Monti, who took office a month ago as head of an unelected government of non-politicians, is seeking to show investors he can tame a 1.9 trillion-euro debt, bigger than that of Spain, Greece, Portugal and Ireland combined. Concern about Italy’s ability to finance its borrowing is sapping demand for Italian bonds and forcing the country to offer record returns to attract investors. The Treasury paid 6.47 percent at a sale of five-year debt on Dec. 14, the highest since 1997 and almost three times what Germany last paid to borrow for 10 years.

U.K. Deficit

Elsewhere in Europe, Britain’s budget deficit narrowed more than economists forecast in November as tax revenue eased and the government’s fiscal squeeze restrained spending. Net borrowing excluding support for banks fell to 18.1 billion pounds ($28.5 billion) from 20.4 billion pounds a year earlier.

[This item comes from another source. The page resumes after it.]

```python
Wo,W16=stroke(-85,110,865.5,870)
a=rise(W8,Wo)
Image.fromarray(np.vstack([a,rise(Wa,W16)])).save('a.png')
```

Bank of England policy makers said the pace of their bond purchases is close to the market’s capacity as some signaled further stimulus might be needed next year to weather Europe’s sovereign debt crisis, according to the minutes of their Dec. 7- 8 meeting released today.

In Asia, Japan’s exports fell and the central bank lowered its assessment of the economy for a second straight month. Shipments dropped a more-than-expected 4.5 percent in November from a year earlier, a Ministry of Finance report showed today.

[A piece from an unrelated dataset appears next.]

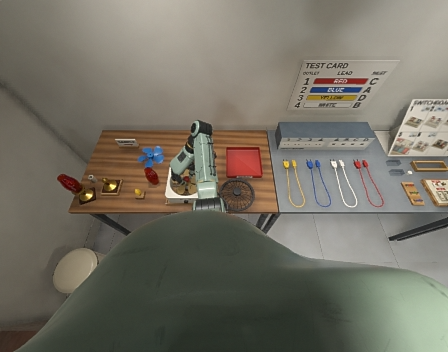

In the U.S., the National Association of Realtors releases revised existing home sale data and the Mortgage Bankers Association publishes a report on weekly mortgage applications.

With European governments struggling to find a lasting solution to a debt crisis that has increased sovereign borrowing costs and pushed economies from Italy to Greece and Portugal into recession, the European Central Bank has introduced a menu of measures designed to avert a credit crunch.

ECB Lending

The ECB said today it will lend euro-area banks more than economists forecast for three years in its latest attempt to keep credit flowing to the economy during the crisis. The Frankfurt-based ECB awarded 489 billion euros in 1,134-day loans, more than economists’ median estimate of 293 billion euros in a Bloomberg News survey.

With concern about Italy’s solvency on the rise, the country’s lenders are becoming increasingly dependent on the ECB to find funding. UniCredit SpA and Intesa Sanpaolo SpA are among Italian banks that will use bonds guaranteed by Italy as collateral for loans from the ECB, two people with knowledge of the matter said yesterday.

The plan, which is part of Monti’s budget package, allows the Treasury to offer guarantees for bonds issued by banks in order to give them access to ECB liquidity.